Алла загорела даже сильнее, чем я. Как только мы поздоровались, она спросила меня, не слышала ли я о Тоне. По её лицу я сразу поняла, что произошло что-то ужасное. Оказалось, Тоня умерла, и почти вся её семья тоже: сначала заразился их отец, потом уже все остальные от него. Может быть, умерли и другие наши подруги — их телефоны сейчас недоступны, но это, возможно, и из-за того, что они уехали в деревни и пока не вернулись в город.
Дорогой Дневник, если честно, я до сих пор не могу поверить тому, что услышала. Тоня была последней из одноклассниц, с которой я разговаривала перед отъездом в Прохоровку, мы даже в кино вместе ходили. Получается, если бы она к тому времени уже заразилась от своего отца, то я тоже запросто могла бы заболеть! Бр-р. Это ужасно, но меня, когда Алла рассказала о смерти Тони, больше напугало именно это, чем судьба подруги. Это же ненормально, да? Мы с Тоней никогда не были хорошими подружками, но всё равно, она была милой девчонкой, никогда не зазнавалась, всегда могла помочь…
Алла жалуется, что отец запрещает ей выходить даже в подъезд, не то что на улицу, и в этот раз он разрешил ей встречу со мной после долгих уговоров. «Зато он перестал пить», — сказала она. В деревне (Алла говорила, как она называется, но я не запомнила) они жили у старшей сестры отца, но, в отличие от нас, у них никакой проблемы с местными не было. Патрули там тоже создавались, но, во-первых, их семья приехала в деревню намного раньше, чем мы в Прохоровку, и все знали, что они не заражены, а во-вторых, сестра отца, как сказала Алла, «держит всю деревню» — в смысле, её там все очень уважают. Так что никто им не угрожал и не выгонял, а вернулись они сами, когда услышали, что в городе стало лучше и зараза почти уже не распространяется.

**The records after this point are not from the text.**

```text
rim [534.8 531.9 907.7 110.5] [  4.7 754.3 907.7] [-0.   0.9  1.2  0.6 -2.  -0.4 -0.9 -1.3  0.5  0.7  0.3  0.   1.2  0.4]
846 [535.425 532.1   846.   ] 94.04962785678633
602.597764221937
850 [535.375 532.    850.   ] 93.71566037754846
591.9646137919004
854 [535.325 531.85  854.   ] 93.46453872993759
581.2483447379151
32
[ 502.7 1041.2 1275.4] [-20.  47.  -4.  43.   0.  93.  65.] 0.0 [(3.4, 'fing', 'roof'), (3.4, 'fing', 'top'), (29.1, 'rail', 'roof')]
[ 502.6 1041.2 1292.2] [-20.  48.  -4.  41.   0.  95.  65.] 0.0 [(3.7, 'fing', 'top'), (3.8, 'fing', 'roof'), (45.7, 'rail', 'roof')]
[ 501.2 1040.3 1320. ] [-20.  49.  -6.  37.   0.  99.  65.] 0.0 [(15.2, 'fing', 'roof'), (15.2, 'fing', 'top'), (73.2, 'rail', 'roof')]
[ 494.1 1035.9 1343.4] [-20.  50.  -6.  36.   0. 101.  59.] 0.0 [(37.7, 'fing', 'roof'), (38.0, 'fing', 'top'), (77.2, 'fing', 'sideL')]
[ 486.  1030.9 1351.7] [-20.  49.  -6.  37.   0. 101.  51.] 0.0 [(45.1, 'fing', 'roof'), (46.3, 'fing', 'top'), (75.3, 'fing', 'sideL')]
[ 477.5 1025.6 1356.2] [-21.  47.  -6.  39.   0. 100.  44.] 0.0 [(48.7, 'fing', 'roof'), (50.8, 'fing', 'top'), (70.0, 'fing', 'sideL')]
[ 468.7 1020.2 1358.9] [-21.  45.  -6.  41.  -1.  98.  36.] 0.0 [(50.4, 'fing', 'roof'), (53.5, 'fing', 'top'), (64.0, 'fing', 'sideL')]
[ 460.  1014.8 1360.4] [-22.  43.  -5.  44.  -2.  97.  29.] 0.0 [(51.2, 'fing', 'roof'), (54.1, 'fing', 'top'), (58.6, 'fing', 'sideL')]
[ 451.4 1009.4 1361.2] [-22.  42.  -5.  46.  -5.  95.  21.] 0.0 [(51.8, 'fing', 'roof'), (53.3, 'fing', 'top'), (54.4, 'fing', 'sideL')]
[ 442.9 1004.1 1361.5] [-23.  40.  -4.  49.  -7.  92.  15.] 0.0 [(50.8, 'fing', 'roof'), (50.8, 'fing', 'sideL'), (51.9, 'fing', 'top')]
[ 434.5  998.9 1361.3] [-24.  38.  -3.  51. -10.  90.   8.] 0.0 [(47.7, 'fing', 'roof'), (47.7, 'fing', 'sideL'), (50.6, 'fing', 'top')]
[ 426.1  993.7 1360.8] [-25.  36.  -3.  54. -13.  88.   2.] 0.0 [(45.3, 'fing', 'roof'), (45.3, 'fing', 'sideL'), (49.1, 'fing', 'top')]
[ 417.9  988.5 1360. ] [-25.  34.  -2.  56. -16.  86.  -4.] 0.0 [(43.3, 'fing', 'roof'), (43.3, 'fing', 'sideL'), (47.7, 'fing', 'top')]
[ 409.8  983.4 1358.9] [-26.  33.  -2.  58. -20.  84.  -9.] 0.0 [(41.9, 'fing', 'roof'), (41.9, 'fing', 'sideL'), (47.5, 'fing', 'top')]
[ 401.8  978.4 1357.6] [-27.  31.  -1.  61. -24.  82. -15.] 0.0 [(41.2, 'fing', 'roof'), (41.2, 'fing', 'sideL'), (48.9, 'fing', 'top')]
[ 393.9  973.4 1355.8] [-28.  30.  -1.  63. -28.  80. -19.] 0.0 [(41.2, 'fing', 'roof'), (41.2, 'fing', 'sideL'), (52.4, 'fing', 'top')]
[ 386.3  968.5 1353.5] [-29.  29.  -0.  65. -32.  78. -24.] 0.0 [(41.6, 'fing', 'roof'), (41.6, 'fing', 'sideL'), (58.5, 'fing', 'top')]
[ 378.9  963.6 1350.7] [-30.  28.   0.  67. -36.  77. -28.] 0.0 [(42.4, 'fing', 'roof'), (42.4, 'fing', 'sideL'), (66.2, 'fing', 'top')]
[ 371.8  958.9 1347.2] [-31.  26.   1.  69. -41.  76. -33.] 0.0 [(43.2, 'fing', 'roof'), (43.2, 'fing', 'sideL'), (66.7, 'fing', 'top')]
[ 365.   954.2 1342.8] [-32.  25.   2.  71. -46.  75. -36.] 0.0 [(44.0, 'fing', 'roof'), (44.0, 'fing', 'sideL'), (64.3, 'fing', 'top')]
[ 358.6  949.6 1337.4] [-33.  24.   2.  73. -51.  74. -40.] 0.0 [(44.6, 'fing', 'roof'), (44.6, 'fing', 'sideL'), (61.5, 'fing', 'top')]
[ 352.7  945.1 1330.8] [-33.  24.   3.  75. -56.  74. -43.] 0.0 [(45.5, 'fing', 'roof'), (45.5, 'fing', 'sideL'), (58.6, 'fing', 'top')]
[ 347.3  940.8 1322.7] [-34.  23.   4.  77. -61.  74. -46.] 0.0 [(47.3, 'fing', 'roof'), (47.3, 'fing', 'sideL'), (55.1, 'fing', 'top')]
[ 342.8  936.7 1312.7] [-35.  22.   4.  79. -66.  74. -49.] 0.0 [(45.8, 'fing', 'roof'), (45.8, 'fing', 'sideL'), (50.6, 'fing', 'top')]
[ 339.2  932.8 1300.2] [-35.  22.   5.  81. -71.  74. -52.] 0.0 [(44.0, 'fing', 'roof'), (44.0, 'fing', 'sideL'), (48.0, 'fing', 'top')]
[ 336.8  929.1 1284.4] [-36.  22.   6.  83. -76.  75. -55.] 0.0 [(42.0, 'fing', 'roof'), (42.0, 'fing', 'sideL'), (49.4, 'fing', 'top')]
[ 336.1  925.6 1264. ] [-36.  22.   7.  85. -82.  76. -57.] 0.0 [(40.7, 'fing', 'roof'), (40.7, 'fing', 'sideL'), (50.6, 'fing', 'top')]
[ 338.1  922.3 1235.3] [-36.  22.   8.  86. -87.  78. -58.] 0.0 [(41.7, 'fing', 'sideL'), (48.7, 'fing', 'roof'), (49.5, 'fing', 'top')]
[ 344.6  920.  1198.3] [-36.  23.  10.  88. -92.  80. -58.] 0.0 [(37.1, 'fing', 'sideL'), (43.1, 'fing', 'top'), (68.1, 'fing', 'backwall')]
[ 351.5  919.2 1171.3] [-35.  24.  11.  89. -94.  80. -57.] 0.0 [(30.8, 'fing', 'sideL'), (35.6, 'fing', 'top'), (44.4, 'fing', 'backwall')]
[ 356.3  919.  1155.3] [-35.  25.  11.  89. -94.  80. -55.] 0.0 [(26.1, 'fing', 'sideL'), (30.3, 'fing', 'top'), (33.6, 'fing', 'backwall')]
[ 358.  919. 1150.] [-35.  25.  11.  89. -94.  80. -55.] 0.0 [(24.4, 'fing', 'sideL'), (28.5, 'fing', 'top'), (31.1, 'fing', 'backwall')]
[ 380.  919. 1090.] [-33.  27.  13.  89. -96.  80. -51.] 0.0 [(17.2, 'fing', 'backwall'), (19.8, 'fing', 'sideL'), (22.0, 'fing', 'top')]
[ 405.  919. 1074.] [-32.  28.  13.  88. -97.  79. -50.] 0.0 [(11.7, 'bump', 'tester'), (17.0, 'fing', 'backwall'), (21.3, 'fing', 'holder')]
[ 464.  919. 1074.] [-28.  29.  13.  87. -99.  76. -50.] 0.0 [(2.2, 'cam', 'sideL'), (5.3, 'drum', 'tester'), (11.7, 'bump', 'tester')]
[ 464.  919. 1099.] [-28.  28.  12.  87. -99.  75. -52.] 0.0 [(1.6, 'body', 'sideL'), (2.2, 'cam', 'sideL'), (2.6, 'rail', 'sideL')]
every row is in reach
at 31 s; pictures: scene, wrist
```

Возвращаясь обратно домой, я увидела чёрный дым со стороны кирпичного завода. Говорят, там почти каждый день сжигают трупы умерших от ГЧ, потому что хоронить их нельзя — вирус может распространяться дальше. Где-то там рядом зона карантина, куда забирают найденных больных, но почти никто не знает, что там происходит. Во всяком случае, в интернете мало пишут об этом. Одни говорят, что на больных проверяют новые варианты лекарств, другие считают, что ничего с больными не делают — просто запирают на территории и не разрешают им выходить в город, чтобы не заразить здоровых. А кое-кто вообще считает, что людей там просто расстреливают и сжигают — но это уже слишком!